El presidente del Gobierno, Pedro Sánchez, saluda al presidente chino, Xi Jinping, en la reunión mantenida en Pekín
El presidente del Gobierno, Pedro Sánchez, saluda al presidente chino, Xi Jinping, en la reunión mantenida en Pekín Borja Puig de la Bellacasa | EFE

23 abr 2023 . Actualizado a las 05:00 h.

China es un país muy lejano; cuando aquí amanece allí ya están con la merienda. Pero la globalización, las comunicaciones aéreas y las telecomunicaciones nos la ponen muy cerca. Y más ahora, cuando los jefes de Europa peregrinan a Pekín semana sí y semana también. Von der Leyen, Macron, Sánchez, Scholz y algunos más han ido a ver a Xi Jinping, a decirle que se porte bien y medie para frenar la guerra de Ucrania, que no monte otra con Taiwán, que mejore el trato a las minorías periféricas, etcétera. Al presidente chino se le pone cara de Buda o de póker con tanto requerimiento. Fuera de cámara las peticiones son otras: que me compres más coches, que no me cortes el suministro de litio, etcétera, y en estas cosas concretas, a cambio de otras, es más fácil entenderse. Un viejo deseo occidental, que se pagara más a los trabajadores chinos, porque tanto dumping salarial no hay quien lo aguante, parece que se va cumpliendo, aunque no por la presión exterior, sino porque aquel inmenso país necesita que sus ciudadanos consuman más. Para Europa, en recuperación económica más bien floja después de la pandemia, un posible nuevo cierre del mercado chino era muy preocupante. No es lo mismo que para Estados Unidos, que también se ha acercado a China, pero en buques de la Armada.

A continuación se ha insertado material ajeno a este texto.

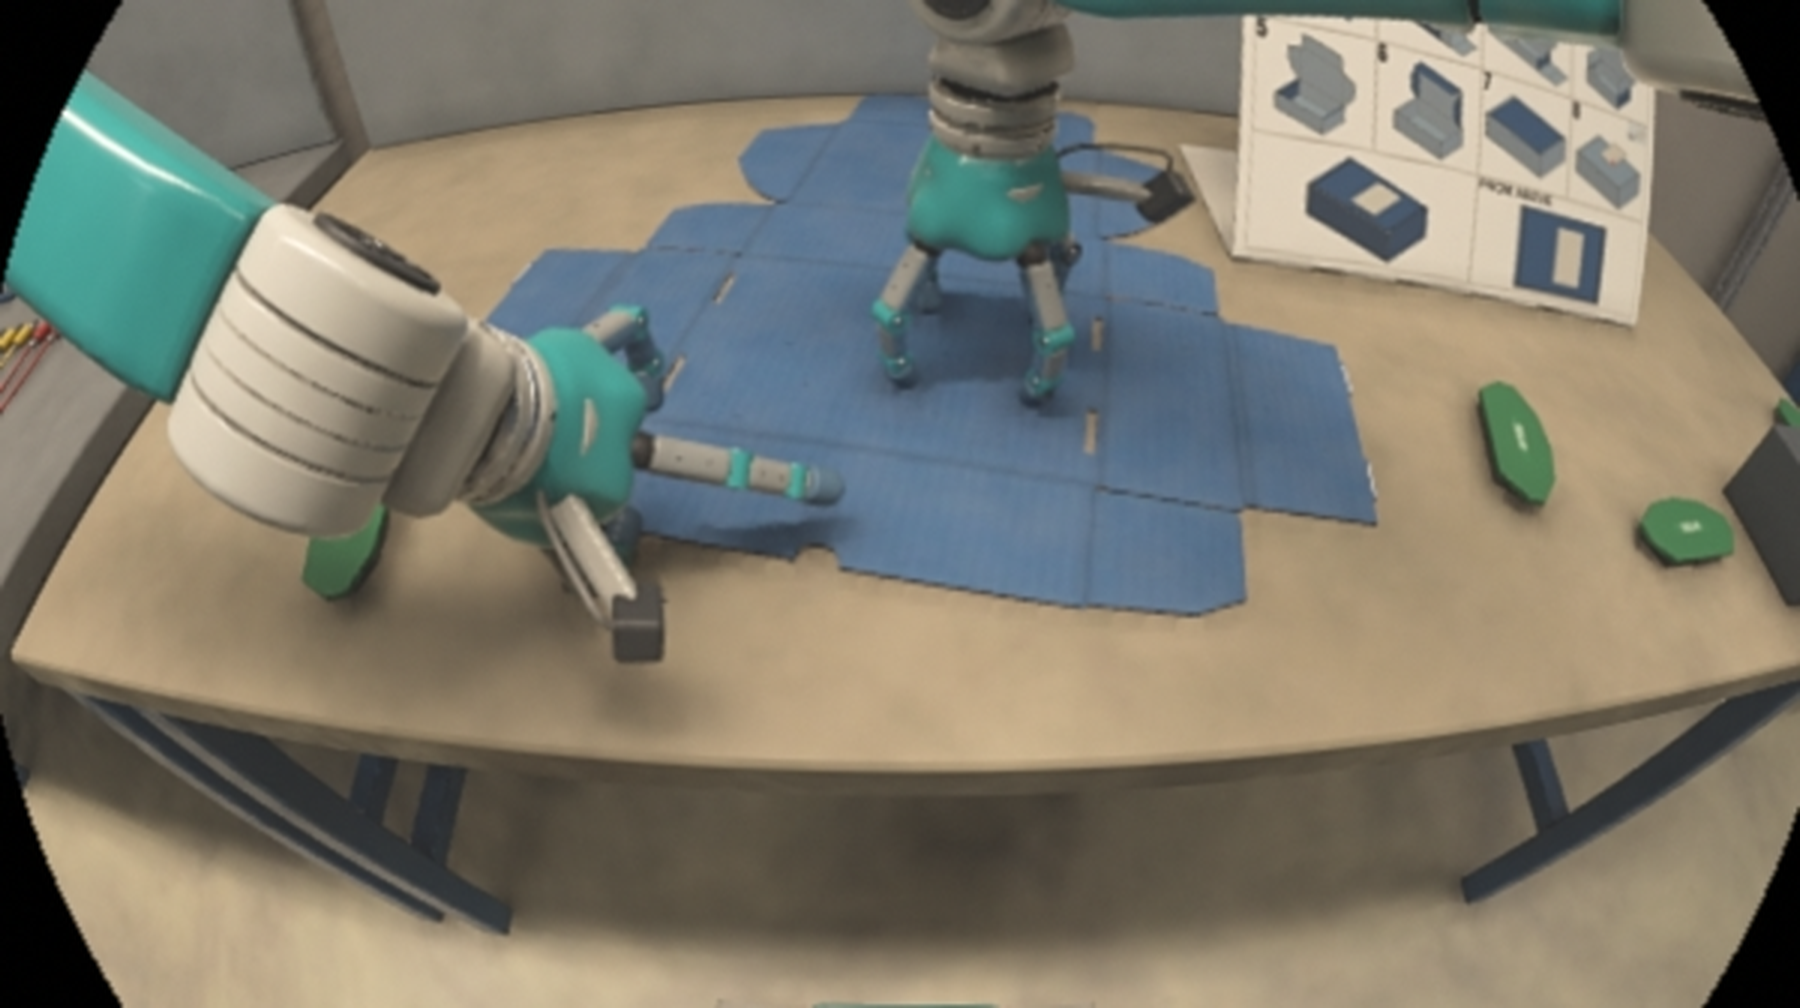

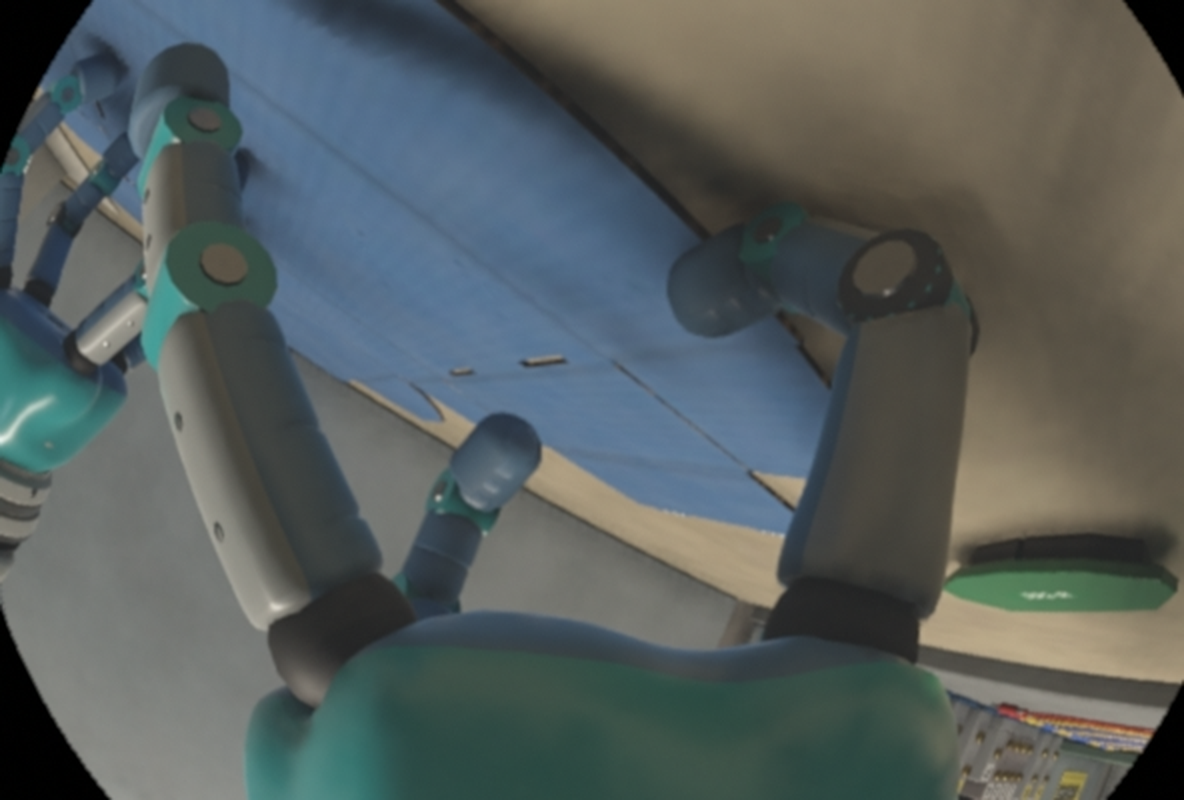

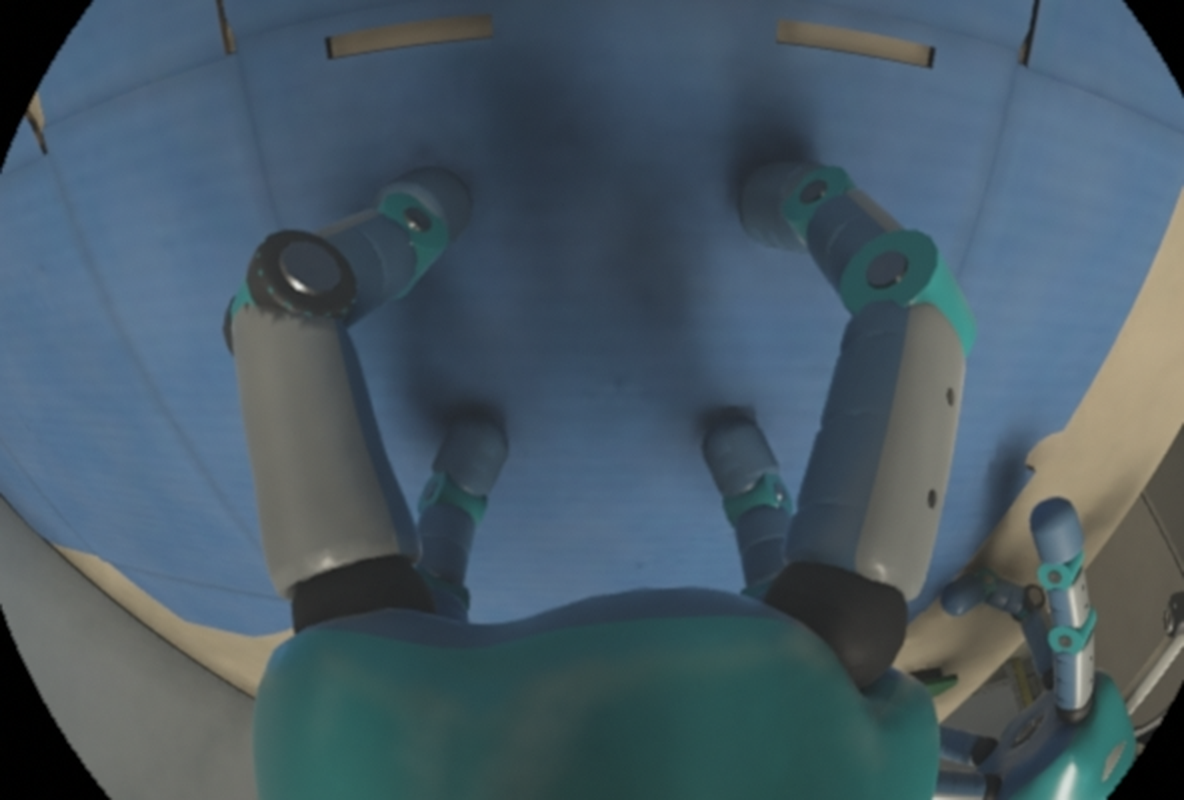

Europa parece que quiere desmarcarse del proteccionismo —y del antichinismo— que se aplican los norteamericanos desde Trump pero también con Biden. Y no porque les vaya mal en esta coyuntura revuelta, en la que el perdedor más claro es Rusia (bueno, después de Ucrania, la pobre). The Economist decía esta semana que Estados Unidos sigue produciendo hoy, como ya lo hacía en 1990, una cuarta parte de la riqueza mundial, a pesar del crecimiento chino. Y que en paridad de poder de compra, el ciudadano del estado más pobre, Misisipi, gana al año 50.000 dólares más que el francés medio (cuestión, entre otras cosas de su enorme mercado interior, que la UE no es capaz de construir). Si allí mismo se dieran cuenta de que ya son grandes «again», igual aflojaban en esta beligerancia que nos tiene de los nervios.